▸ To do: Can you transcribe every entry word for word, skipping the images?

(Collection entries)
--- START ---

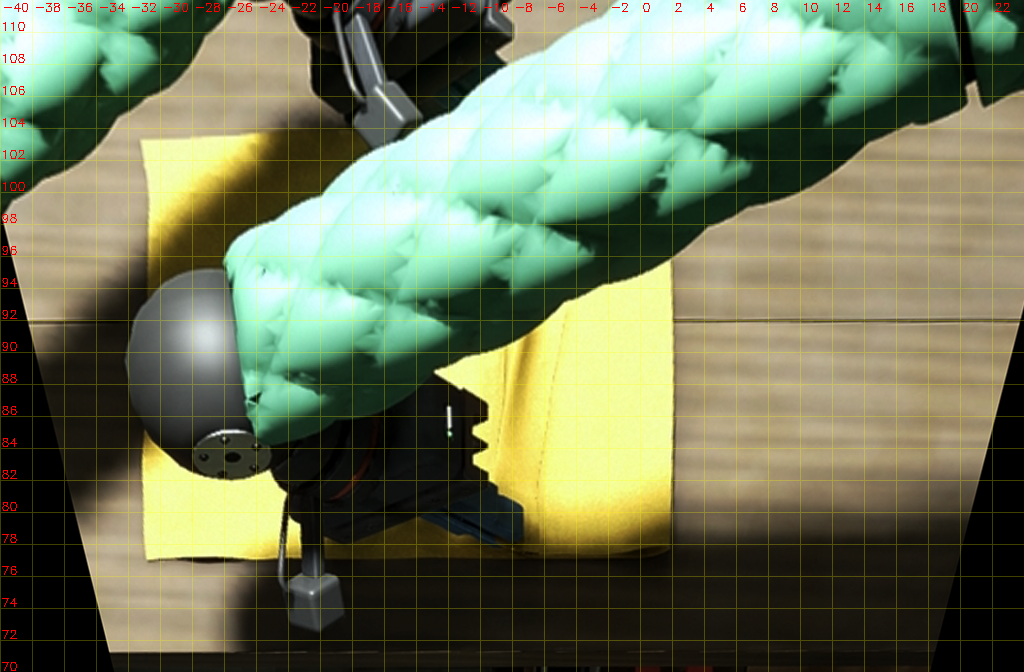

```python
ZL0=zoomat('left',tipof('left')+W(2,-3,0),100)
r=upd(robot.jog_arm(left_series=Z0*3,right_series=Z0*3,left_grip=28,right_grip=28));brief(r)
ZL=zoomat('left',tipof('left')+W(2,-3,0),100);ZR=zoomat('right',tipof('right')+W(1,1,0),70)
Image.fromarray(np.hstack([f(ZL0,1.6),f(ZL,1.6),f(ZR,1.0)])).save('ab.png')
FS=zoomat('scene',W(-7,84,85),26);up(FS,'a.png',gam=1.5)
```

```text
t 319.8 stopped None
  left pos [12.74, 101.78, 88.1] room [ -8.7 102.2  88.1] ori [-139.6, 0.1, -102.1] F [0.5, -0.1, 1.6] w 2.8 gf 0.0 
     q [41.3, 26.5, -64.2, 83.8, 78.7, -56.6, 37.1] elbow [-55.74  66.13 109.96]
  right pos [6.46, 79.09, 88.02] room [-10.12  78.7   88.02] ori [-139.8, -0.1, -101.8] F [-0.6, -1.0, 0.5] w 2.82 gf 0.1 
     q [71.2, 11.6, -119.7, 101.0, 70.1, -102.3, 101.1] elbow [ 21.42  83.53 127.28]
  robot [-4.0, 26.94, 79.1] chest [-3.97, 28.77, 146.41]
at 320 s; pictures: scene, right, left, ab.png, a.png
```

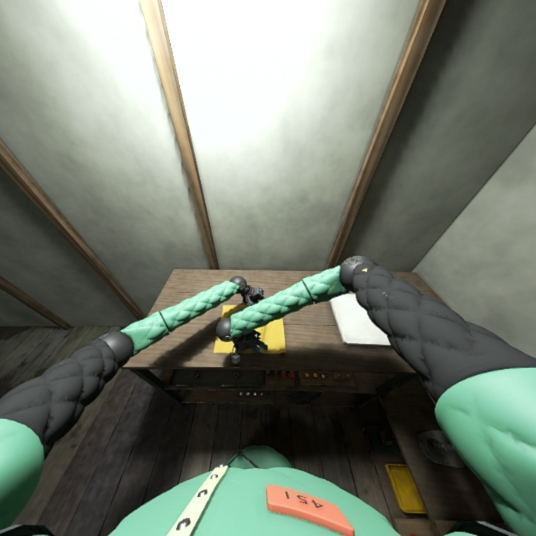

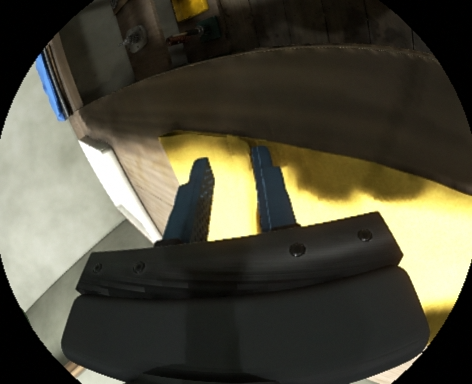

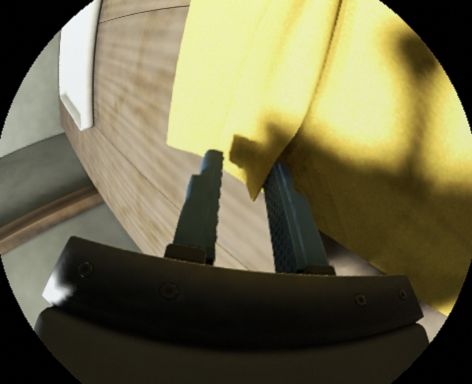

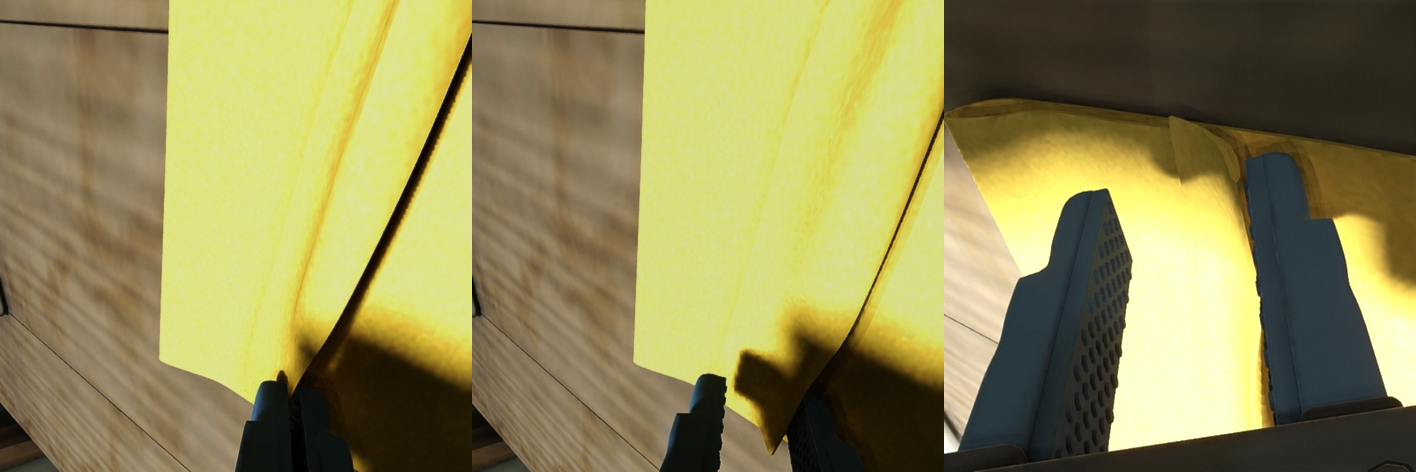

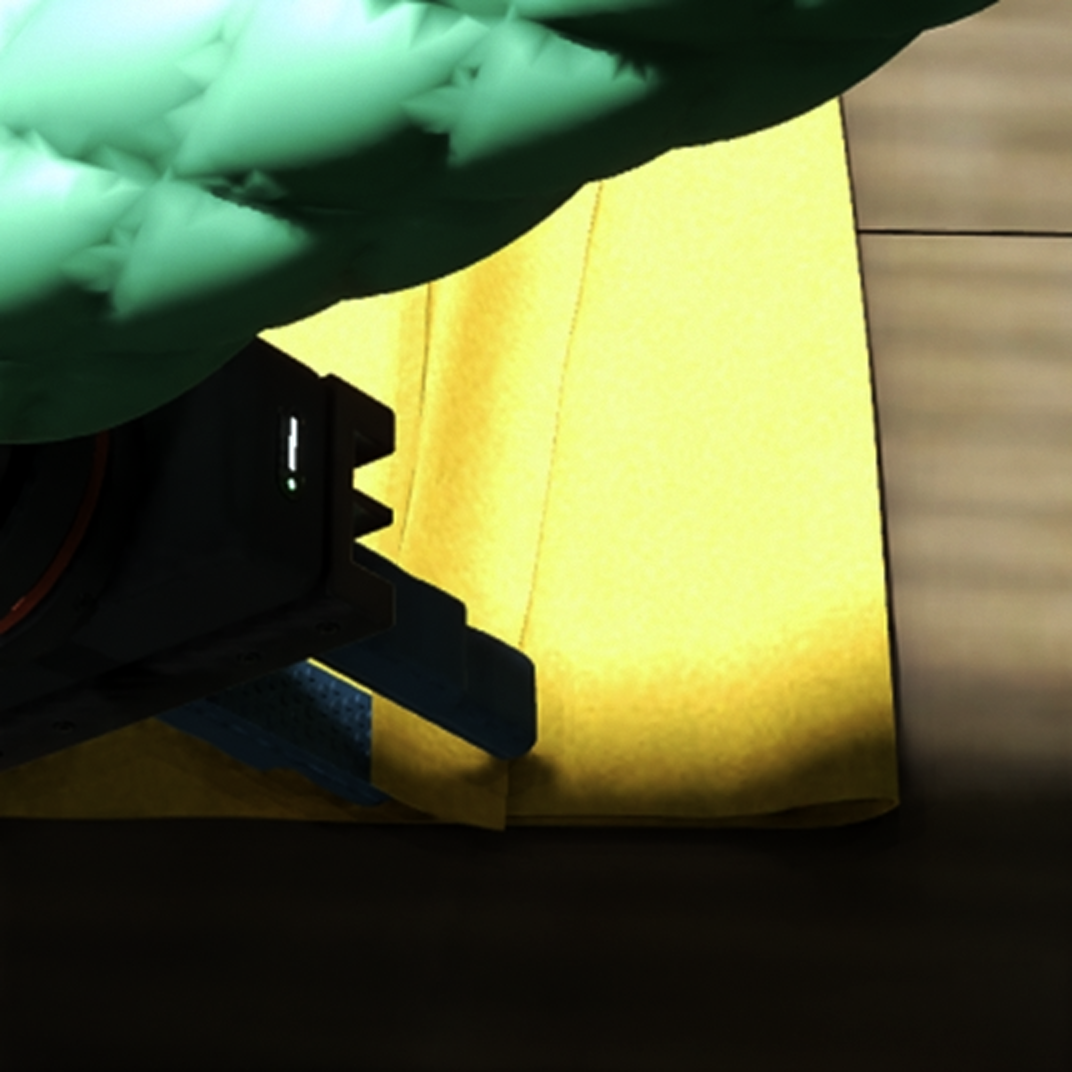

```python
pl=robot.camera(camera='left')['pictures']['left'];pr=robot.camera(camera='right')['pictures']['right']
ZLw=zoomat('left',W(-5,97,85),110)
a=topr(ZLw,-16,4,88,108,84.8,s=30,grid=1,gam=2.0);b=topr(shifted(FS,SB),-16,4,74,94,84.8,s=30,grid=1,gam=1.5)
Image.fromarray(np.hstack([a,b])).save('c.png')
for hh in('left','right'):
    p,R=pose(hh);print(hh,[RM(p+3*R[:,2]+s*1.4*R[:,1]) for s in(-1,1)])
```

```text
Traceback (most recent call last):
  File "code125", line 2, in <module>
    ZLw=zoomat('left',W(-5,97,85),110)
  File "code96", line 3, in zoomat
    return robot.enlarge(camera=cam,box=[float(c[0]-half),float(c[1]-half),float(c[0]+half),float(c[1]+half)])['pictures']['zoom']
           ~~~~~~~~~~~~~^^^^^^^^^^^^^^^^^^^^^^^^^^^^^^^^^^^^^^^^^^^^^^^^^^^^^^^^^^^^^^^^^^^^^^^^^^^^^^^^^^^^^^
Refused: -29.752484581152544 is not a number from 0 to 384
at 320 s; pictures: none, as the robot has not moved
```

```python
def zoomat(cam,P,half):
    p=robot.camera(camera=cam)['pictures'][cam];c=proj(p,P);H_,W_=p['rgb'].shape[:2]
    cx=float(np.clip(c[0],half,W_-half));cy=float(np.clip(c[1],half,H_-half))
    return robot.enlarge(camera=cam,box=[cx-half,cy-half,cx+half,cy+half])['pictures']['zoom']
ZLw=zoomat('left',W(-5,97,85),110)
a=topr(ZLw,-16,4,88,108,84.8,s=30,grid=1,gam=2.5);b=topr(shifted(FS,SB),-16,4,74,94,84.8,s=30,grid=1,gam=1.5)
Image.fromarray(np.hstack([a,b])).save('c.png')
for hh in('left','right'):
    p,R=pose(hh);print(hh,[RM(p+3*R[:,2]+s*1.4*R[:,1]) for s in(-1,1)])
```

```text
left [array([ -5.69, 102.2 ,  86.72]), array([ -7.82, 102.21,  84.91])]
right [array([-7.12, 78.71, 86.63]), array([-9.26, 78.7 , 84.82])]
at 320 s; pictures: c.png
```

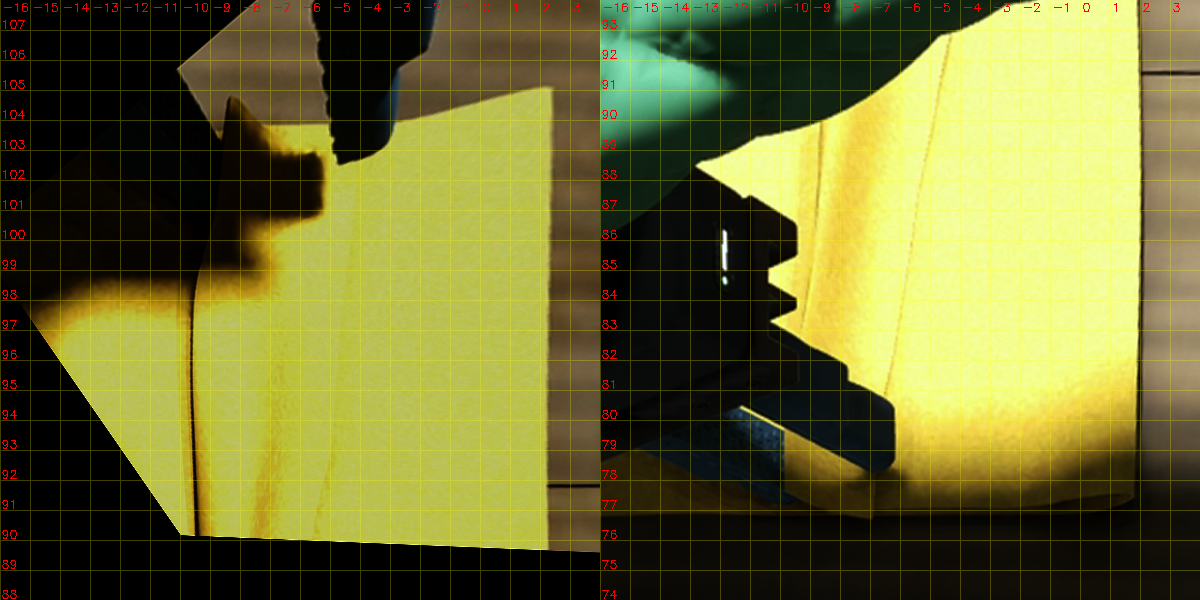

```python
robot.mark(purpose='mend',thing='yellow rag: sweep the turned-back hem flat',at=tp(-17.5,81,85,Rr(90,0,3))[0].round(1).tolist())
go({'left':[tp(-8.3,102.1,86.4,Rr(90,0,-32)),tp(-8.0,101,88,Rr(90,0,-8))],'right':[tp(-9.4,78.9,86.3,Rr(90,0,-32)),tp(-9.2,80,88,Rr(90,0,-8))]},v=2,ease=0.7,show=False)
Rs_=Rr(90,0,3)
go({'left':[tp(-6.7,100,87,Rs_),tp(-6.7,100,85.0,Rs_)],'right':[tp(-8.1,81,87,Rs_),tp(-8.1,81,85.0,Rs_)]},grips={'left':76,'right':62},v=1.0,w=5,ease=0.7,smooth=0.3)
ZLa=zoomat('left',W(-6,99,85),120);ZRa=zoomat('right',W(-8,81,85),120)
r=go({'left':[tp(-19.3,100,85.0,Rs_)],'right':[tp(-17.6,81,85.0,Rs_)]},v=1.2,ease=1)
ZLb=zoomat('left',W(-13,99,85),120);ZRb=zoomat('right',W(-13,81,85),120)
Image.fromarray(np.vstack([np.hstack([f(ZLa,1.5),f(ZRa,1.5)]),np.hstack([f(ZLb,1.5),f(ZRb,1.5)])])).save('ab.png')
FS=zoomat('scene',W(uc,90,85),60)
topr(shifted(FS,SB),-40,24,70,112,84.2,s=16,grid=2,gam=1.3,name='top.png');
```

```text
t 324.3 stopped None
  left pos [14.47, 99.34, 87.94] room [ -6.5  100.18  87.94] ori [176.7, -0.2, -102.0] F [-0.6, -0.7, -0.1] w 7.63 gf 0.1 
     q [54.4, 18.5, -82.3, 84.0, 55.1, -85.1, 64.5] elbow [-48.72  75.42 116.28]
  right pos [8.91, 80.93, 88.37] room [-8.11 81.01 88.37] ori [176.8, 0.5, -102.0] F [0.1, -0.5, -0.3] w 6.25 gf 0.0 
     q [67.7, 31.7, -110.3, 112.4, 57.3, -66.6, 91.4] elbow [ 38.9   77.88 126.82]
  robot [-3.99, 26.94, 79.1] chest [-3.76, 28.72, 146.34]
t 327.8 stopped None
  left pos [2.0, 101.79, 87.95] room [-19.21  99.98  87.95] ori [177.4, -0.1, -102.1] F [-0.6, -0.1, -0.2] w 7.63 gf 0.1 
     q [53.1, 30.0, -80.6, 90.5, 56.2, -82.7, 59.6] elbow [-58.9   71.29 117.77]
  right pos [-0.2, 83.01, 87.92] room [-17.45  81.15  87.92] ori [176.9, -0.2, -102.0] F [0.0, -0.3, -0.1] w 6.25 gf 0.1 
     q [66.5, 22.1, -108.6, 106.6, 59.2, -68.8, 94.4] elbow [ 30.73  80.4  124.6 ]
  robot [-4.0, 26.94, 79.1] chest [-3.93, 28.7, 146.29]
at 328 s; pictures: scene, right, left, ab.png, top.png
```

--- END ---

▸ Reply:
```python
ZL0=zoomat('left',tipof('left')+W(2,-3,0),100)
r=upd(robot.jog_arm(left_series=Z0*3,right_series=Z0*3,left_grip=28,right_grip=28));brief(r)
ZL=zoomat('left',tipof('left')+W(2,-3,0),100);ZR=zoomat('right',tipof('right')+W(1,1,0),70)
Image.fromarray(np.hstack([f(ZL0,1.6),f(ZL,1.6),f(ZR,1.0)])).save('ab.png')
FS=zoomat('scene',W(-7,84,85),26);up(FS,'a.png',gam=1.5)
```

```text
t 319.8 stopped None
  left pos [12.74, 101.78, 88.1] room [ -8.7 102.2  88.1] ori [-139.6, 0.1, -102.1] F [0.5, -0.1, 1.6] w 2.8 gf 0.0 
     q [41.3, 26.5, -64.2, 83.8, 78.7, -56.6, 37.1] elbow [-55.74  66.13 109.96]
  right pos [6.46, 79.09, 88.02] room [-10.12  78.7   88.02] ori [-139.8, -0.1, -101.8] F [-0.6, -1.0, 0.5] w 2.82 gf 0.1 
     q [71.2, 11.6, -119.7, 101.0, 70.1, -102.3, 101.1] elbow [ 21.42  83.53 127.28]
  robot [-4.0, 26.94, 79.1] chest [-3.97, 28.77, 146.41]
at 320 s; pictures: scene, right, left, ab.png, a.png
```






```python
pl=robot.camera(camera='left')['pictures']['left'];pr=robot.camera(camera='right')['pictures']['right']
ZLw=zoomat('left',W(-5,97,85),110)
a=topr(ZLw,-16,4,88,108,84.8,s=30,grid=1,gam=2.0);b=topr(shifted(FS,SB),-16,4,74,94,84.8,s=30,grid=1,gam=1.5)
Image.fromarray(np.hstack([a,b])).save('c.png')
for hh in('left','right'):
    p,R=pose(hh);print(hh,[RM(p+3*R[:,2]+s*1.4*R[:,1]) for s in(-1,1)])
```

```text
Traceback (most recent call last):
  File "code125", line 2, in <module>
    ZLw=zoomat('left',W(-5,97,85),110)
  File "code96", line 3, in zoomat
    return robot.enlarge(camera=cam,box=[float(c[0]-half),float(c[1]-half),float(c[0]+half),float(c[1]+half)])['pictures']['zoom']
           ~~~~~~~~~~~~~^^^^^^^^^^^^^^^^^^^^^^^^^^^^^^^^^^^^^^^^^^^^^^^^^^^^^^^^^^^^^^^^^^^^^^^^^^^^^^^^^^^^^^
Refused: -29.752484581152544 is not a number from 0 to 384
at 320 s; pictures: none, as the robot has not moved
```

```python
def zoomat(cam,P,half):
    p=robot.camera(camera=cam)['pictures'][cam];c=proj(p,P);H_,W_=p['rgb'].shape[:2]
    cx=float(np.clip(c[0],half,W_-half));cy=float(np.clip(c[1],half,H_-half))
    return robot.enlarge(camera=cam,box=[cx-half,cy-half,cx+half,cy+half])['pictures']['zoom']
ZLw=zoomat('left',W(-5,97,85),110)
a=topr(ZLw,-16,4,88,108,84.8,s=30,grid=1,gam=2.5);b=topr(shifted(FS,SB),-16,4,74,94,84.8,s=30,grid=1,gam=1.5)
Image.fromarray(np.hstack([a,b])).save('c.png')
for hh in('left','right'):
    p,R=pose(hh);print(hh,[RM(p+3*R[:,2]+s*1.4*R[:,1]) for s in(-1,1)])
```

```text
left [array([ -5.69, 102.2 ,  86.72]), array([ -7.82, 102.21,  84.91])]
right [array([-7.12, 78.71, 86.63]), array([-9.26, 78.7 , 84.82])]
at 320 s; pictures: c.png
```


```python
robot.mark(purpose='mend',thing='yellow rag: sweep the turned-back hem flat',at=tp(-17.5,81,85,Rr(90,0,3))[0].round(1).tolist())
go({'left':[tp(-8.3,102.1,86.4,Rr(90,0,-32)),tp(-8.0,101,88,Rr(90,0,-8))],'right':[tp(-9.4,78.9,86.3,Rr(90,0,-32)),tp(-9.2,80,88,Rr(90,0,-8))]},v=2,ease=0.7,show=False)
Rs_=Rr(90,0,3)
go({'left':[tp(-6.7,100,87,Rs_),tp(-6.7,100,85.0,Rs_)],'right':[tp(-8.1,81,87,Rs_),tp(-8.1,81,85.0,Rs_)]},grips={'left':76,'right':62},v=1.0,w=5,ease=0.7,smooth=0.3)
ZLa=zoomat('left',W(-6,99,85),120);ZRa=zoomat('right',W(-8,81,85),120)
r=go({'left':[tp(-19.3,100,85.0,Rs_)],'right':[tp(-17.6,81,85.0,Rs_)]},v=1.2,ease=1)
ZLb=zoomat('left',W(-13,99,85),120);ZRb=zoomat('right',W(-13,81,85),120)
Image.fromarray(np.vstack([np.hstack([f(ZLa,1.5),f(ZRa,1.5)]),np.hstack([f(ZLb,1.5),f(ZRb,1.5)])])).save('ab.png')
FS=zoomat('scene',W(uc,90,85),60)
topr(shifted(FS,SB),-40,24,70,112,84.2,s=16,grid=2,gam=1.3,name='top.png');
```

```text
t 324.3 stopped None
  left pos [14.47, 99.34, 87.94] room [ -6.5  100.18  87.94] ori [176.7, -0.2, -102.0] F [-0.6, -0.7, -0.1] w 7.63 gf 0.1 
     q [54.4, 18.5, -82.3, 84.0, 55.1, -85.1, 64.5] elbow [-48.72  75.42 116.28]
  right pos [8.91, 80.93, 88.37] room [-8.11 81.01 88.37] ori [176.8, 0.5, -102.0] F [0.1, -0.5, -0.3] w 6.25 gf 0.0 
     q [67.7, 31.7, -110.3, 112.4, 57.3, -66.6, 91.4] elbow [ 38.9   77.88 126.82]
  robot [-3.99, 26.94, 79.1] chest [-3.76, 28.72, 146.34]
t 327.8 stopped None
  left pos [2.0, 101.79, 87.95] room [-19.21  99.98  87.95] ori [177.4, -0.1, -102.1] F [-0.6, -0.1, -0.2] w 7.63 gf 0.1 
     q [53.1, 30.0, -80.6, 90.5, 56.2, -82.7, 59.6] elbow [-58.9   71.29 117.77]
  right pos [-0.2, 83.01, 87.92] room [-17.45  81.15  87.92] ori [176.9, -0.2, -102.0] F [0.0, -0.3, -0.1] w 6.25 gf 0.1 
     q [66.5, 22.1, -108.6, 106.6, 59.2, -68.8, 94.4] elbow [ 30.73  80.4  124.6 ]
  robot [-4.0, 26.94, 79.1] chest [-3.93, 28.7, 146.29]
at 328 s; pictures: scene, right, left, ab.png, top.png
```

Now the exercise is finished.